The cerebellum consists of two hemispheres continuous with a median vermal region (Fig. 11-7). The cerebellar hemispheres are divided into three lobes. The lobe closest to the midbrain is called the anterior lobe, which receives inputs mainly from the spinal cord and is separated from the posterior lobe (which is the largest lobe) by the primary fissure. The posterior lobe recieves inputs from the cerebral cortex and various regions of the brainstem, such as the reticular formation and inferior olivary nucleus. The smallest lobe is called the flocculonodular lobe and mainly receives inputs from the vestibular apparatus or vestibular neurons. It is located most caudally and is separated from the posterior lobe by the posterolateral fissure.
Internally, the cerebellum consists of a cortex, white matter that lies immediately deep to the gray matter, and a series of nuclei referred to as deep cerebellar nuclei. The most lateral and largest of the nuclei is called the dentate nucleus, and its neurons target the ventrolateral nucleus of the thalamus (Fig. 11-8). The most medial nucleus is called the fastigial nucleus, and its main projection targets include the reticular formation and vestibular neurons. Between the dentate and fastigial nuclei lie two smaller nuclei, the emboliform and globose nuclei. In humans, the globose nucleus lies medial to the emboliform nucleus, and the emboliform nucleus is situated close to the hilus of the dentate nucleus. However, in lower forms of animals, such as the cat, these two nuclei are fused, and the structure is referred to as the interposed nucleus. Its main efferent target is the red nucleus of the midbrain. Thus, the overall importance of these nuclei is that their axons constitute the primary means by which information exits the cerebellum.

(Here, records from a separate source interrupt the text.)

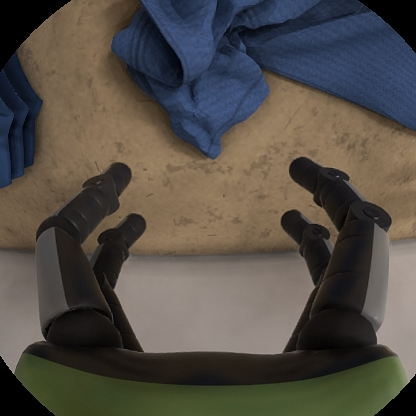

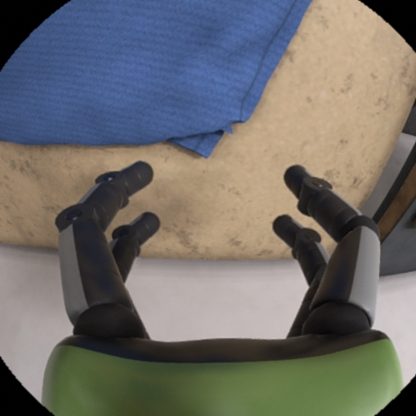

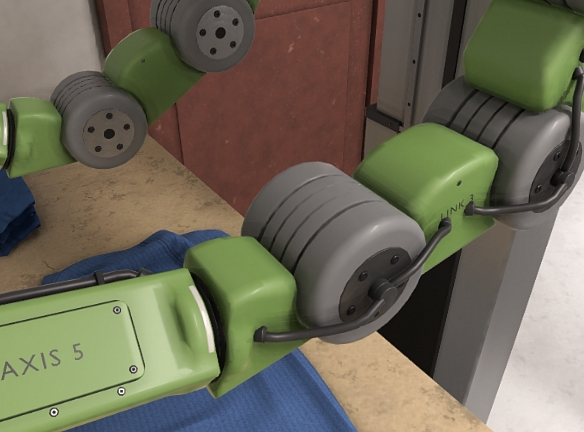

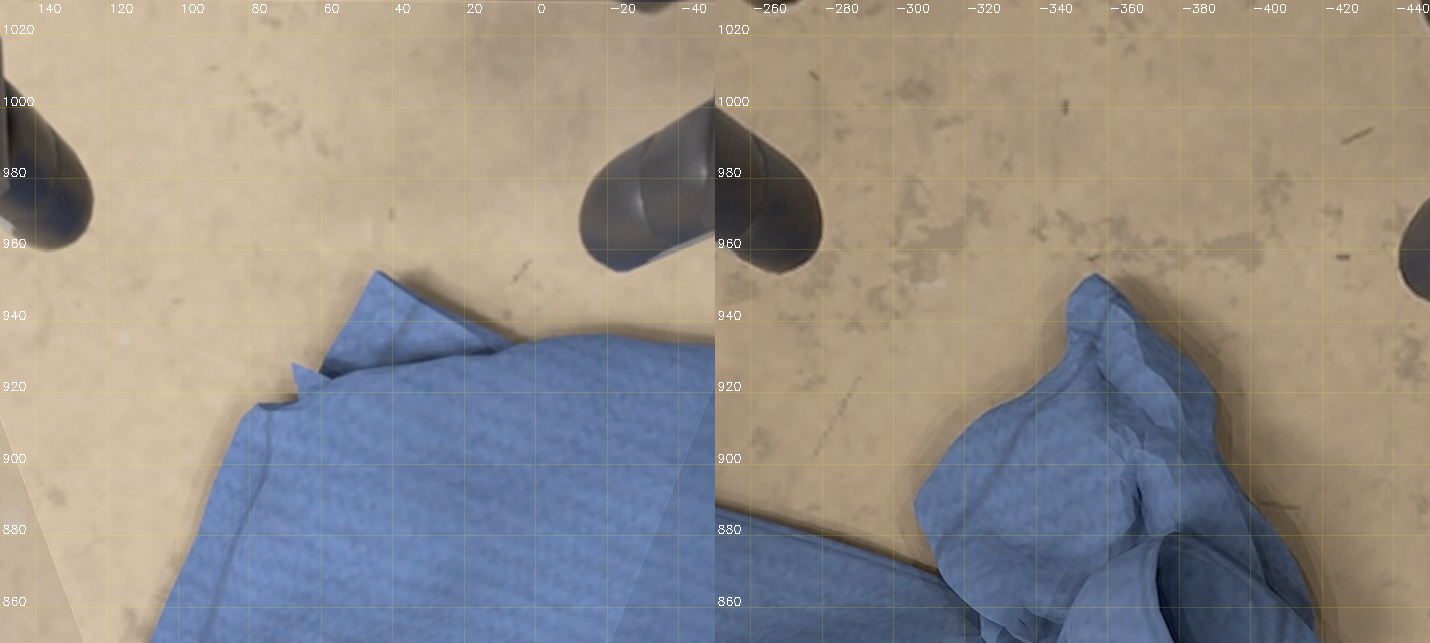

FIGURE 11-6 Rostral pons. (A) Diagram of a cross section through the upper pons at the level of the locus ceruleus and mesencephalic nucleus of the trigeminal nerve. CN = cranial nerve; MLF = medial longitudinal fasciculus. (B) Myelin-stained section through the same level of the pons as the level of the nucleus ceruleus and mesencephalic nucleus of the trigeminal nerve.
Clinical Considerations
With respect to the pons, different syndromes associated with distinct regions of the pons can be identified. The more common ones are described in the following sections.
Caudal Tegmental Pontine Syndrome
Caudal tegmental pontine syndrome, caused by occlusion of circumferential branches of the basilar artery, impacts upon structures situated within the caudal aspect of the pontine tegmentum. The major structures thus affected include the MLF, motor nuclei of CN VI and CN VII, spinal nucleus of CN V, spinothalamic tracts, and descending pathways from the hypothalamus. Therefore, deficits seen from this vascular occlusion would include ipsilateral facial nerve palsy (CN VII), lateral gaze palsy (CN VI), and Horner’s syndrome (resulting from loss of descending sympathetic input to the lower brainstem). The exact nature of these deficits is a function of the extent of damage incurred by the vascular occlusion.
FIGURE 11-7 Cerebellum. Superior (A), midsagittal (B), and inferior (C) views of the cerebellum illustrating anterior, posterior, and flocculonodular lobes as well as hemispheres and vermal regions.
FIGURE 11-8 Cerebellum and deep cerebellar nuclei. This view of the cerebellum illustrates the positions occupied by the deep cerebellar nuclei. The largest nucleus, the dentate nucleus, is located laterally. The fastigial nucleus is situated medially, and the globose and emboliform (interposed) nuclei are located in an intermediate position.